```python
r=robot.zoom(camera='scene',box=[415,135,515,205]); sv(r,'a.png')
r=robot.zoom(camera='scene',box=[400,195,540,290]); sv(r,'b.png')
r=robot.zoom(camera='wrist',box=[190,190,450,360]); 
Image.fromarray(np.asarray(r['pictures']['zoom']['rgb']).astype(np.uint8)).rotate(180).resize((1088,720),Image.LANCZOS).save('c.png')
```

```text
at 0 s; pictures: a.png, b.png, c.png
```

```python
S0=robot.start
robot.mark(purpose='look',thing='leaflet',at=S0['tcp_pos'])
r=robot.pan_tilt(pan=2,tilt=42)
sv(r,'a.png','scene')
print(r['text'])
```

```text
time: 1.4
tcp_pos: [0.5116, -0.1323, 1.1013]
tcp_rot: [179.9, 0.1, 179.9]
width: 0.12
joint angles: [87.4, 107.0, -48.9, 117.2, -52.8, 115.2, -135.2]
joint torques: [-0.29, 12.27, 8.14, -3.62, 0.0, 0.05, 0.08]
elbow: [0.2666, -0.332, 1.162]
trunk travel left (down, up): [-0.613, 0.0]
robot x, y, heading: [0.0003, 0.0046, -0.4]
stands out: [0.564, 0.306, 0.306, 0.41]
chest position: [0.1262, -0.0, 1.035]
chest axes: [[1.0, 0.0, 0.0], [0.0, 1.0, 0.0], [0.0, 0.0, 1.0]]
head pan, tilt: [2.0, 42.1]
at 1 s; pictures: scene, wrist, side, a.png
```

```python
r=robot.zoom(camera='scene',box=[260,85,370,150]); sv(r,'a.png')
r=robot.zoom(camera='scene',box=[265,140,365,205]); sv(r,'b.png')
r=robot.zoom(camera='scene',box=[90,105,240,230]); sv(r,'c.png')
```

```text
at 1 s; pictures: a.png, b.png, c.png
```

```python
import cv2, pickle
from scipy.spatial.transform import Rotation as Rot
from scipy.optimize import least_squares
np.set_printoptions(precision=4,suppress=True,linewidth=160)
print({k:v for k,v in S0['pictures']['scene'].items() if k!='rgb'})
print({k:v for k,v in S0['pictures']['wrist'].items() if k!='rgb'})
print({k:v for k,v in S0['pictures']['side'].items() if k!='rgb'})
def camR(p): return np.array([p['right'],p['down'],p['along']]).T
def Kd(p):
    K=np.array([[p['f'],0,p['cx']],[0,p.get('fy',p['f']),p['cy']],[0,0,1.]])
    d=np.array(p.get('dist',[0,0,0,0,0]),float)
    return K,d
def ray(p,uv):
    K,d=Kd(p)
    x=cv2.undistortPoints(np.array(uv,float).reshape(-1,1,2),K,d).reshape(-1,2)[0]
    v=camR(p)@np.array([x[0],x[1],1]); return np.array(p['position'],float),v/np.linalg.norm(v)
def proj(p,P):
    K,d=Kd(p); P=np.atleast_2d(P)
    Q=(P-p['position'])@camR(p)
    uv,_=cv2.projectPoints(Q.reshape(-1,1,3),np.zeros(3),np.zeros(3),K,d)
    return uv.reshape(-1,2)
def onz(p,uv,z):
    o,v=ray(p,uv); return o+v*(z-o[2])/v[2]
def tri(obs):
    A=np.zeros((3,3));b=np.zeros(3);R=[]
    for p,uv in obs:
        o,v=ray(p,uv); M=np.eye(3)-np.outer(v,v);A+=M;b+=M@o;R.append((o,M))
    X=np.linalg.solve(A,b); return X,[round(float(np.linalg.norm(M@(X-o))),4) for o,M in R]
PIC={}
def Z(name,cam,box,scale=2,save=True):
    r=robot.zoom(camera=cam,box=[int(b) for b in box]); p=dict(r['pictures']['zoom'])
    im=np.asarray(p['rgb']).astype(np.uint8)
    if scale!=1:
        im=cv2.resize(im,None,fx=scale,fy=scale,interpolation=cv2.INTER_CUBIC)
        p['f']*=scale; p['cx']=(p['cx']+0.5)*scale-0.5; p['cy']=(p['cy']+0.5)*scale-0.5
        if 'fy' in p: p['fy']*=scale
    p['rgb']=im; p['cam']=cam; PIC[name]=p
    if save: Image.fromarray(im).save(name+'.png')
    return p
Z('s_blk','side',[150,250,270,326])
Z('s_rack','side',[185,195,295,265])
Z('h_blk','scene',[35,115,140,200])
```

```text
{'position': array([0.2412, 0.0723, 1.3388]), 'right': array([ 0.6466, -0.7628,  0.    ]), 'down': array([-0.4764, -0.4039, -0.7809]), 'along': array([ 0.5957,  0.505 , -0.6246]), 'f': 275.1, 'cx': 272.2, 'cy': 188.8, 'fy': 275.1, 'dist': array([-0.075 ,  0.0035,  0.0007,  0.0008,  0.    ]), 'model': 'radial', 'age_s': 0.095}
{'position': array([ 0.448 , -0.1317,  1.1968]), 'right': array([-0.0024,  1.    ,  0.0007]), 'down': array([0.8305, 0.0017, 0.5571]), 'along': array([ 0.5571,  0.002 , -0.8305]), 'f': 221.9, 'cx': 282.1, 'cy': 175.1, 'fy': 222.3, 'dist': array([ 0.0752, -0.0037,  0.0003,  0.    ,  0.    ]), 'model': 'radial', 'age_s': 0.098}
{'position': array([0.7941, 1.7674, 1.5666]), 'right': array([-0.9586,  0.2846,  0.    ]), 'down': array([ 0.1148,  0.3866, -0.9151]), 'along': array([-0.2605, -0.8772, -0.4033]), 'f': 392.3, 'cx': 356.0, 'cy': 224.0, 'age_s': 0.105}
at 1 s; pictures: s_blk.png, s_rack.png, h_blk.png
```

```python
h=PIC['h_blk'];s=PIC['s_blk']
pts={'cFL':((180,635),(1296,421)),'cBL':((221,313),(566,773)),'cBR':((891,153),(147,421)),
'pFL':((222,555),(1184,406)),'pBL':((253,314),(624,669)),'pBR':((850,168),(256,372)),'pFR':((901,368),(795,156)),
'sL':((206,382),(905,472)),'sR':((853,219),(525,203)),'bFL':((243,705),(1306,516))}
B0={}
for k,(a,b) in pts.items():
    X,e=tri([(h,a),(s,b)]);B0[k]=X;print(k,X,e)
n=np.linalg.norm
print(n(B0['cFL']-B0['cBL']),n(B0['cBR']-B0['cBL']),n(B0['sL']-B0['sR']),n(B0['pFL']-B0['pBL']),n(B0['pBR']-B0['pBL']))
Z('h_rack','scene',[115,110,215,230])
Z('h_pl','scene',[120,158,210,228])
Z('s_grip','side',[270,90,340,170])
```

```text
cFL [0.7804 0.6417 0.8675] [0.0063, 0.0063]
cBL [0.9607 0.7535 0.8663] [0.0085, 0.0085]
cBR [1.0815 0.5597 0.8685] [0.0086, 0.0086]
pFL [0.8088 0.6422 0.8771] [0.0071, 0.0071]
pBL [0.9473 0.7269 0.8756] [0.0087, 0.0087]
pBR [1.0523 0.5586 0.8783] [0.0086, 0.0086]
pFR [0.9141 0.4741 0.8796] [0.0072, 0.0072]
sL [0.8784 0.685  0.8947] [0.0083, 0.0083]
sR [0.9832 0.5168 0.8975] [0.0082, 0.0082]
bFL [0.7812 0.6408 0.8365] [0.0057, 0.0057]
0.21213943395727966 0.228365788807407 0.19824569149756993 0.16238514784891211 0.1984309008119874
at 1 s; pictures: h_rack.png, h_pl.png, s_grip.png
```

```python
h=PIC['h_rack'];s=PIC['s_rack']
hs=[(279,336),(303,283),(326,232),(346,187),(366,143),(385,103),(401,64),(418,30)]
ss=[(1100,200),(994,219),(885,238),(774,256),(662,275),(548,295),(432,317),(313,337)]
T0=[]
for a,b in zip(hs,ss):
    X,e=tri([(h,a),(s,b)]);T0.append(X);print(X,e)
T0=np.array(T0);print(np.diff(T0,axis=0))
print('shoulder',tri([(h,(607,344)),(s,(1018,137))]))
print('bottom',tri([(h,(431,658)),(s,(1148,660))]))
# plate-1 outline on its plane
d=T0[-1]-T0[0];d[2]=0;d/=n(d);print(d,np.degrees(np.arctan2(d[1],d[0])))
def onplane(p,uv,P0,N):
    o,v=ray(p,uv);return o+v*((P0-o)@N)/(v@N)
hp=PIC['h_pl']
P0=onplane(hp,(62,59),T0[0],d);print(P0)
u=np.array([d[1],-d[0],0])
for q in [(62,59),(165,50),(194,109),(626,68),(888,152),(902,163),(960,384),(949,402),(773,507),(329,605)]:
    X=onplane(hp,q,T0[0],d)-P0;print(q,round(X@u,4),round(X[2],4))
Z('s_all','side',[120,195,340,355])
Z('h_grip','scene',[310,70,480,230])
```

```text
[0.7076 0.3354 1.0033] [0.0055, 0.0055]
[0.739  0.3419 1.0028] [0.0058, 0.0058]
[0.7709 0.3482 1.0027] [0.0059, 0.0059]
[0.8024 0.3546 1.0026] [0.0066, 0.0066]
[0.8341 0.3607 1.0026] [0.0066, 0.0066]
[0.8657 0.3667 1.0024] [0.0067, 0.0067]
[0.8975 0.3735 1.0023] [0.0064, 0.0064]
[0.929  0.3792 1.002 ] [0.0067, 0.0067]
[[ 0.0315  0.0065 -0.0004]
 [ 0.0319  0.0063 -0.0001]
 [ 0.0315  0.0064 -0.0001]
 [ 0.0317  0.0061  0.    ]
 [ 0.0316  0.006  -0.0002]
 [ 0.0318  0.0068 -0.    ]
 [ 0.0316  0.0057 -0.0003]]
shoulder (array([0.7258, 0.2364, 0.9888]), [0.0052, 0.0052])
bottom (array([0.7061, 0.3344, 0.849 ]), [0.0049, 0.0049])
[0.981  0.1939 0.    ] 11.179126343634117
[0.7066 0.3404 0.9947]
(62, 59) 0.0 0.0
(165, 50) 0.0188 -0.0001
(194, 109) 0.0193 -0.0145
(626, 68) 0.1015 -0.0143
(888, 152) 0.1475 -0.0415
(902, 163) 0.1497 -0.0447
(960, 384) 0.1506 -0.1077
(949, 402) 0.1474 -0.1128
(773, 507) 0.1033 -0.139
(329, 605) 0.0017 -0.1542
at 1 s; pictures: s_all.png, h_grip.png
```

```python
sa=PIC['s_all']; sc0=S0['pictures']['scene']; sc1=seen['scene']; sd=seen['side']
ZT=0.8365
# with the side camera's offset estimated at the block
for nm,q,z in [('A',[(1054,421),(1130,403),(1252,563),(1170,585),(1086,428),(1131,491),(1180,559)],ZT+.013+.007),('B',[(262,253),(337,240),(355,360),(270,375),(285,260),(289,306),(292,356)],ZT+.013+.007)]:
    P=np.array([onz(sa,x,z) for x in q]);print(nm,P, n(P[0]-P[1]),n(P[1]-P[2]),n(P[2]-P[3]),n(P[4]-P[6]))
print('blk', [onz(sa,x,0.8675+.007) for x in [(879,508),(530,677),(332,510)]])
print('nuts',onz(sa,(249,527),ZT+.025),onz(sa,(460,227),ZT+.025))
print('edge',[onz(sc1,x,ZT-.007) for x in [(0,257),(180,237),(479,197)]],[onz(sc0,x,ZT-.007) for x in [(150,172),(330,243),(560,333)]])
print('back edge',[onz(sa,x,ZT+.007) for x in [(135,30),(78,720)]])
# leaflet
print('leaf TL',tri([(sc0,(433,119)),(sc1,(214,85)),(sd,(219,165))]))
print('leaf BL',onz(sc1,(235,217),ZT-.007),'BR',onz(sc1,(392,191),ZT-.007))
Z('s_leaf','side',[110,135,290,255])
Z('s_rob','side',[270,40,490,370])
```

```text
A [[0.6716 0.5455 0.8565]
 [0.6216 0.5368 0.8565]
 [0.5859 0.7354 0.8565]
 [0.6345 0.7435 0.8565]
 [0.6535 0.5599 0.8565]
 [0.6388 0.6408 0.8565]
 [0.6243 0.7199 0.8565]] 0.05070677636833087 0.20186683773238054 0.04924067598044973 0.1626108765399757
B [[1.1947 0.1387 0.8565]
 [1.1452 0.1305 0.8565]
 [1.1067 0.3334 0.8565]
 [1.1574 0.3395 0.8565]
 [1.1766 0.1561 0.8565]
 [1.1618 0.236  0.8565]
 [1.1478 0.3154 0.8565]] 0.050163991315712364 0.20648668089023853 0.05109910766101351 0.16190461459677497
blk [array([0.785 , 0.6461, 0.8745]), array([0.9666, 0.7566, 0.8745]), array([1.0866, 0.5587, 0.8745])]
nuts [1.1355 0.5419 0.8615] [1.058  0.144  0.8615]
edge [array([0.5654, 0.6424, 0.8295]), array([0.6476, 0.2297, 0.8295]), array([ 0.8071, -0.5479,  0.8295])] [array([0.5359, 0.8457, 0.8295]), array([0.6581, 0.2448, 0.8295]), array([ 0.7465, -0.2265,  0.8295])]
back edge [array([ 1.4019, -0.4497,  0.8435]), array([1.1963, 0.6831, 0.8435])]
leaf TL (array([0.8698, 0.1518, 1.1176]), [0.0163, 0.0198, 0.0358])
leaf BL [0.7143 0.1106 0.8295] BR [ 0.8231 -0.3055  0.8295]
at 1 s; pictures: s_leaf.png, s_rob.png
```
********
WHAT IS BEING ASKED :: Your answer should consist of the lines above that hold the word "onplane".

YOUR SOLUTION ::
def onplane(p,uv,P0,N):
P0=onplane(hp,(62,59),T0[0],d);print(P0)
    X=onplane(hp,q,T0[0],d)-P0;print(q,round(X@u,4),round(X[2],4))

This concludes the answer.